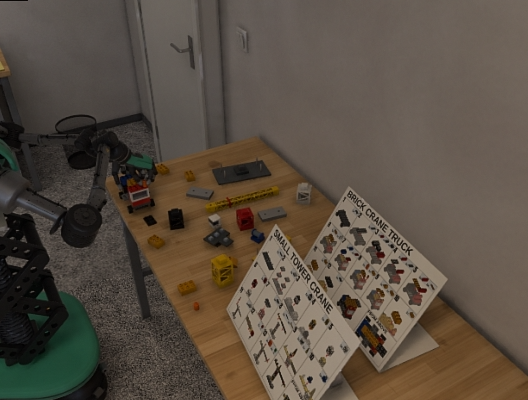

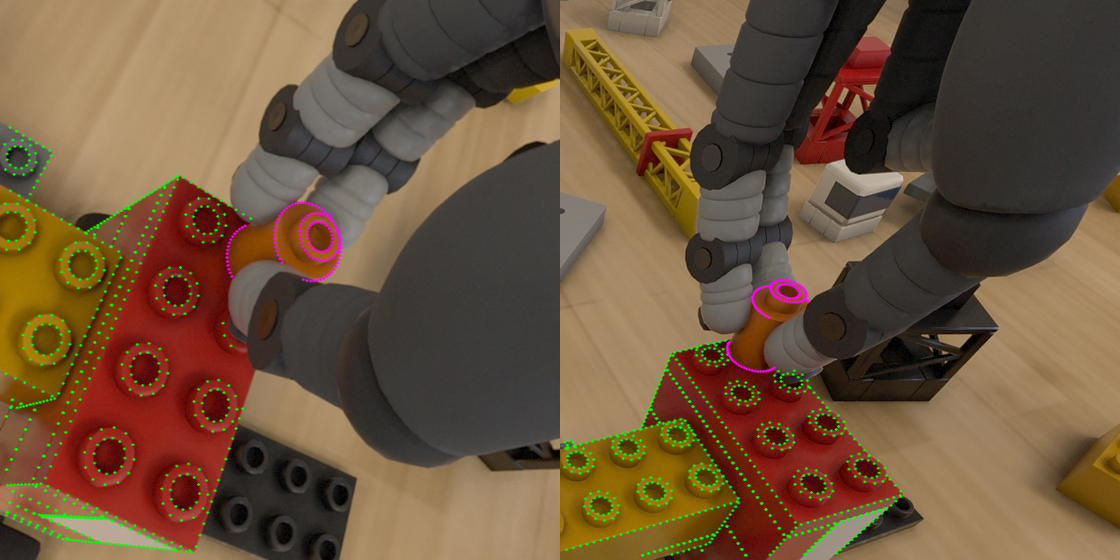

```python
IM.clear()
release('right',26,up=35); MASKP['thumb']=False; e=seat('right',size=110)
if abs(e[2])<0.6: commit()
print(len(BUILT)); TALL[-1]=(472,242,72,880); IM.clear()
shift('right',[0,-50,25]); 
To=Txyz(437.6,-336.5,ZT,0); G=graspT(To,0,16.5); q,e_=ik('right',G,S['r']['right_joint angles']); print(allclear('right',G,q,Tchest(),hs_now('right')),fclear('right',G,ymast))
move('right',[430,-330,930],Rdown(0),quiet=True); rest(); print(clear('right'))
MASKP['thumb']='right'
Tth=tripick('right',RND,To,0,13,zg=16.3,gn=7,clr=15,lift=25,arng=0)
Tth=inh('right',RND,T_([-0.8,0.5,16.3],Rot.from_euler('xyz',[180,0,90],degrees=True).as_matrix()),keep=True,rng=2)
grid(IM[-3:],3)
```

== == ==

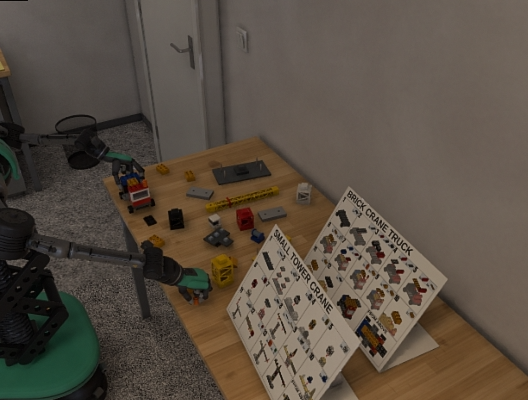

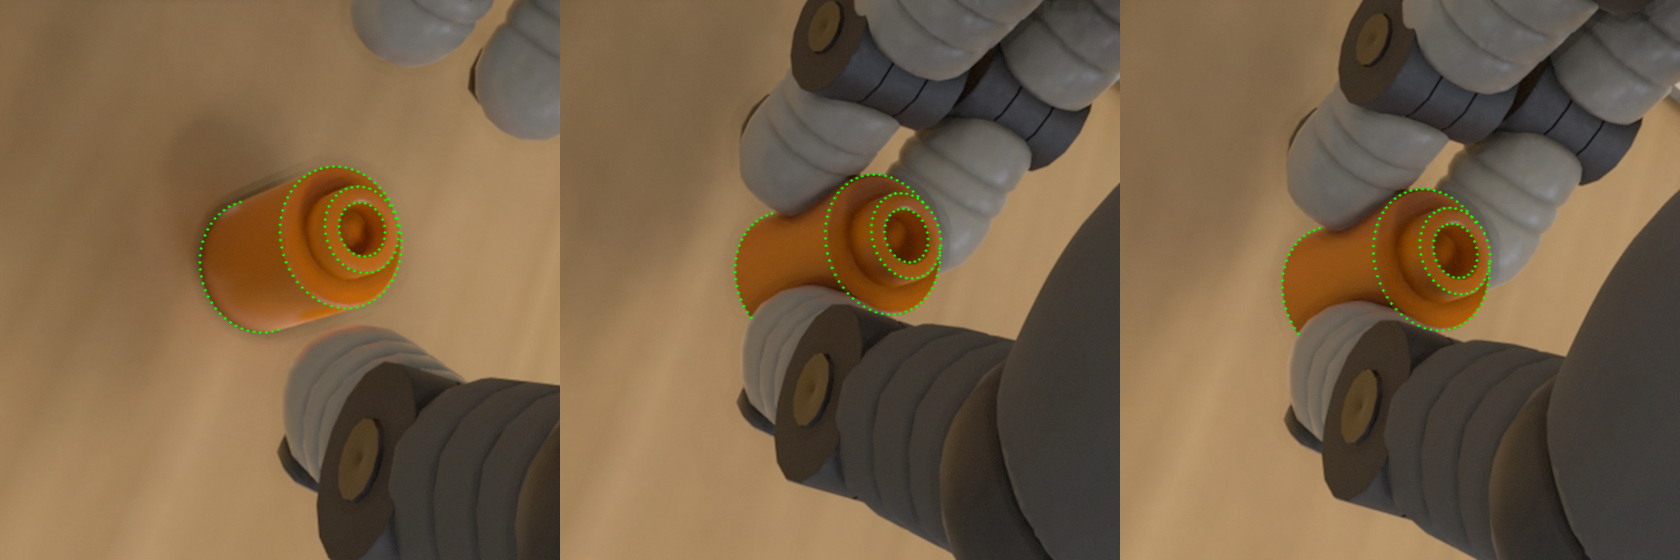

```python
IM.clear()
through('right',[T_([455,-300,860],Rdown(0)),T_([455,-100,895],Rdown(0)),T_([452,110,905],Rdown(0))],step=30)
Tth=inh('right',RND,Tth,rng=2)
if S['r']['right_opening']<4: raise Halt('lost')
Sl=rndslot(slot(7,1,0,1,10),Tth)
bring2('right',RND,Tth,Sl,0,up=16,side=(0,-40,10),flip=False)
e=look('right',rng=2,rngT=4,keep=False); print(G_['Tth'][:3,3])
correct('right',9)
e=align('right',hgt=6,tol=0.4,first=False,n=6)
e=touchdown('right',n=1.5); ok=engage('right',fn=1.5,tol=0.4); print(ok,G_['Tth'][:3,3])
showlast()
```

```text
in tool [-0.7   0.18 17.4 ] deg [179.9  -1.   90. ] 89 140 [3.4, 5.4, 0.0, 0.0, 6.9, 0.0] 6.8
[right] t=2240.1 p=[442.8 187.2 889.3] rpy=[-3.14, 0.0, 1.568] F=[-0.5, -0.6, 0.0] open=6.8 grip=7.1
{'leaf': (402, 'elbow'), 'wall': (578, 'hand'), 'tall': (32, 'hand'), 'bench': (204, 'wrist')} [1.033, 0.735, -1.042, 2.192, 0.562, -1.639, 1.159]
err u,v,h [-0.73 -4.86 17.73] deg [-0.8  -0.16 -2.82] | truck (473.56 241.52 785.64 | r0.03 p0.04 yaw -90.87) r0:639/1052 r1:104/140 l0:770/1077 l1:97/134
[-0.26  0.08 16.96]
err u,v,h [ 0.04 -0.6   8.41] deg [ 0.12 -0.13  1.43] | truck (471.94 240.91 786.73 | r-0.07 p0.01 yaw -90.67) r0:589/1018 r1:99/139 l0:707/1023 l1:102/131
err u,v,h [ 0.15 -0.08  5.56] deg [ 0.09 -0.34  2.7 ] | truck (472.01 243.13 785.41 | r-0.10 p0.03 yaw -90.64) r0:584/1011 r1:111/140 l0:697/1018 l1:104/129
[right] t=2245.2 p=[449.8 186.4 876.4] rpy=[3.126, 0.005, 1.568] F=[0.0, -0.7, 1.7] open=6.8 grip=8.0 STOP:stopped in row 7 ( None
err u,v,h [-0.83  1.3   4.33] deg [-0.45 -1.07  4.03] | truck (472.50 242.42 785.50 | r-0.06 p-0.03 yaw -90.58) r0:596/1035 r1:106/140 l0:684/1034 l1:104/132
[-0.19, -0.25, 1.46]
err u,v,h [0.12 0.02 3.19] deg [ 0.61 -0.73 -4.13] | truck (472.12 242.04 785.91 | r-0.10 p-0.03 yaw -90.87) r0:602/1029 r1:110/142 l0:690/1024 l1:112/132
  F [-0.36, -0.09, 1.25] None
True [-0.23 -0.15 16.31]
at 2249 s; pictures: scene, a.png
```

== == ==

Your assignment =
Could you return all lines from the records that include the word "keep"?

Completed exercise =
Tth=inh('right',RND,T_([-0.8,0.5,16.3],Rot.from_euler('xyz',[180,0,90],degrees=True).as_matrix()),keep=True,rng=2)
e=look('right',rng=2,rngT=4,keep=False); print(G_['Tth'][:3,3])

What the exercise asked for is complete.